くらきに行かぬ有明の。光あまねき月やあらぬ。はるや昔の春ならぬ.わが身ひとつは。もとの身にして。本覚真如の身をわけ。陰陽の神といわれしも。ただ業平の事ぞかし。かように申す物語うたがわせたまうな旅びと。はるばる来ぬるから衣。きつつや舞を.かなずらん。花前に蝶まう。ふんぷんたるゆき。柳上に鶯とぶ。へんぺんたるきん。

<序ノ舞>

植えおきし。
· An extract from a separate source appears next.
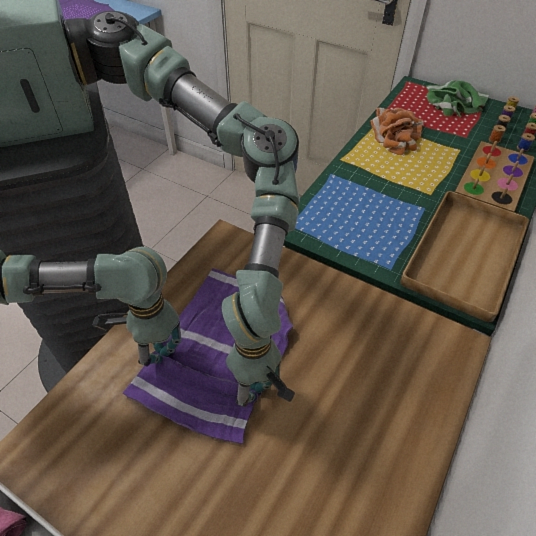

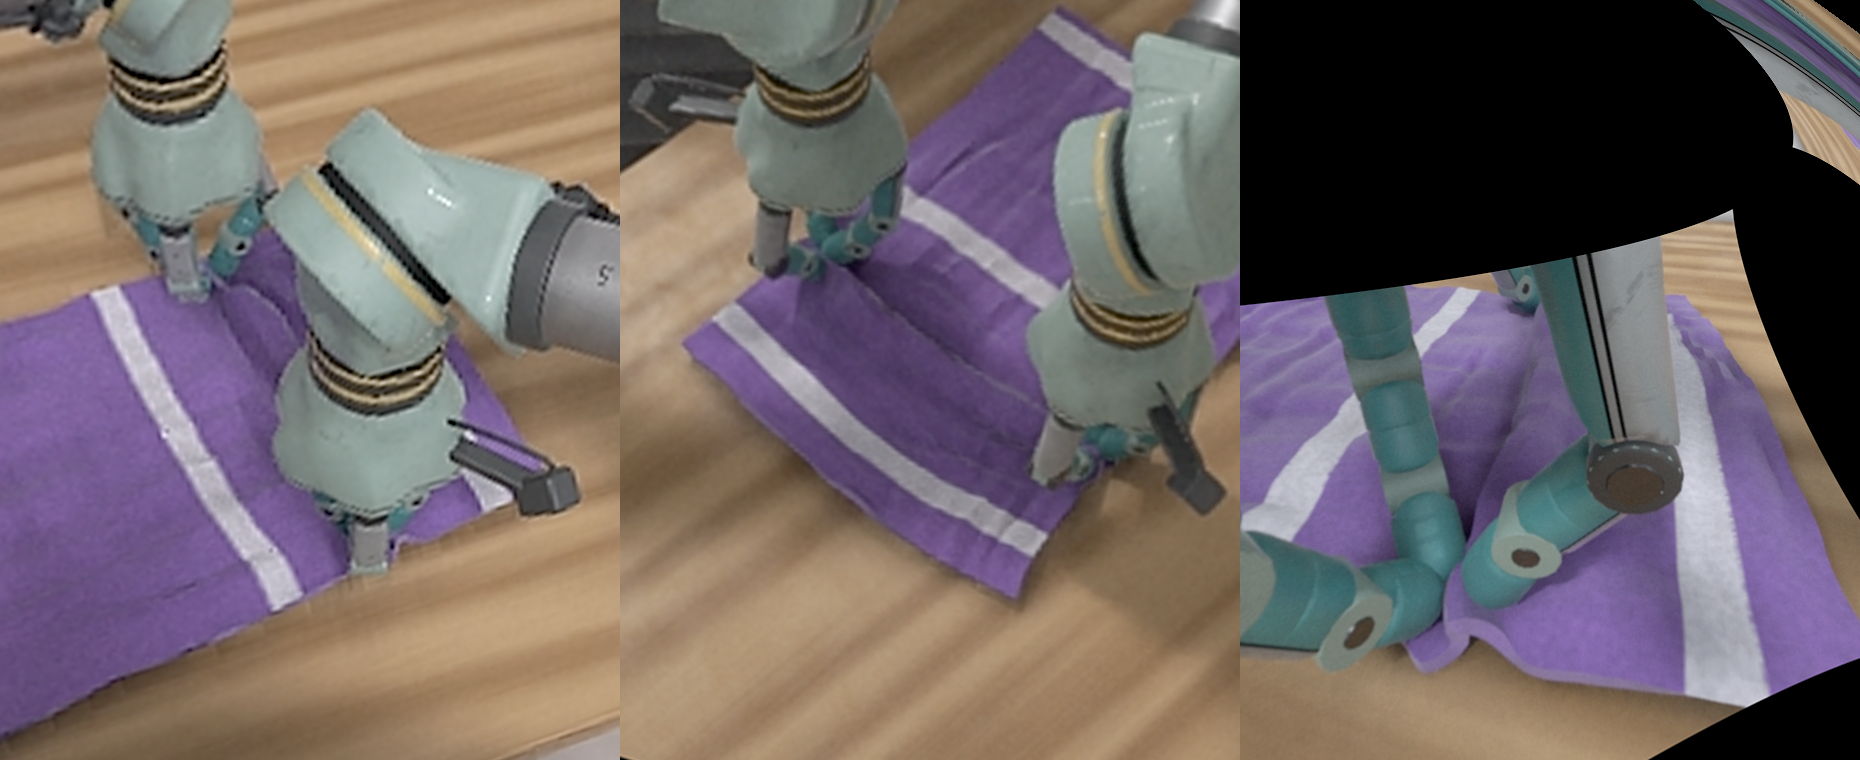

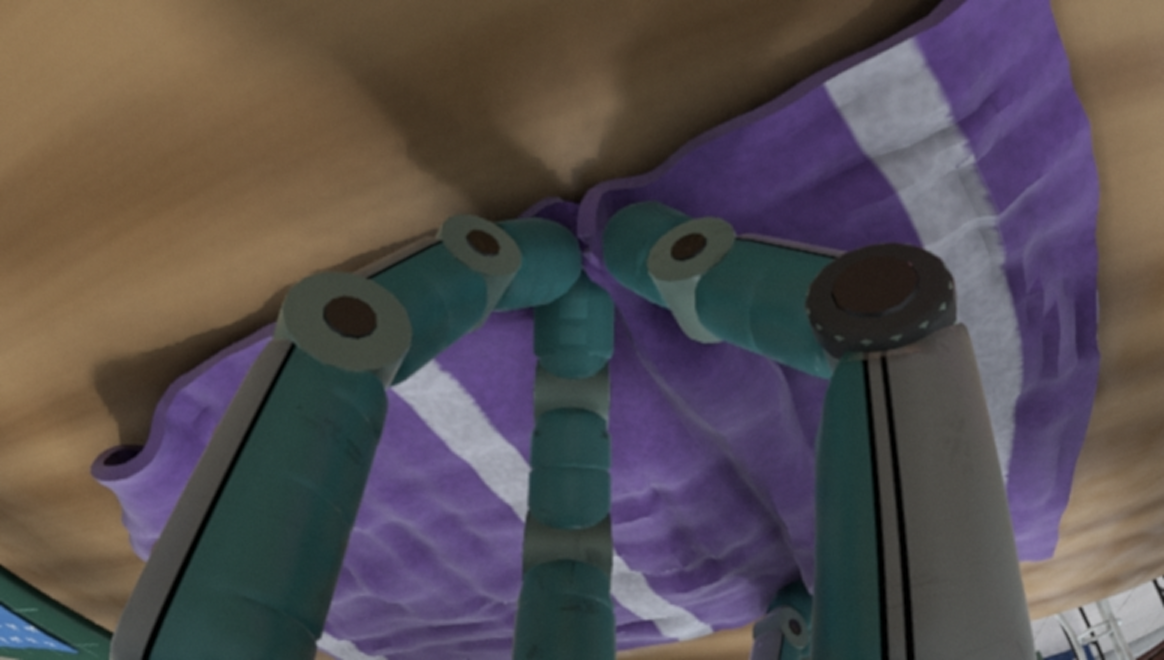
昔の宿の。かきつばた。色ばかりこそ昔なりけれ。色ばかりこそ昔なりけれ。色ばかりこそ。昔男の名をとめし。花橘の。匂いうつる。あやめの鬘の。色はいづれぞ。似たりや似たり。かきつばた花あやめ。梢に鳴くは。蝉の唐衣の。袖白妙の卯の花の雪の。夜もしらしらと。明くるしののめの。あさ紫の。杜若の。花も悟りの。心ひらけて。すわや今こそ草木国土。すはや今こそ。草木国土。悉皆成仏のみ法を得てこそ。帰りけれ。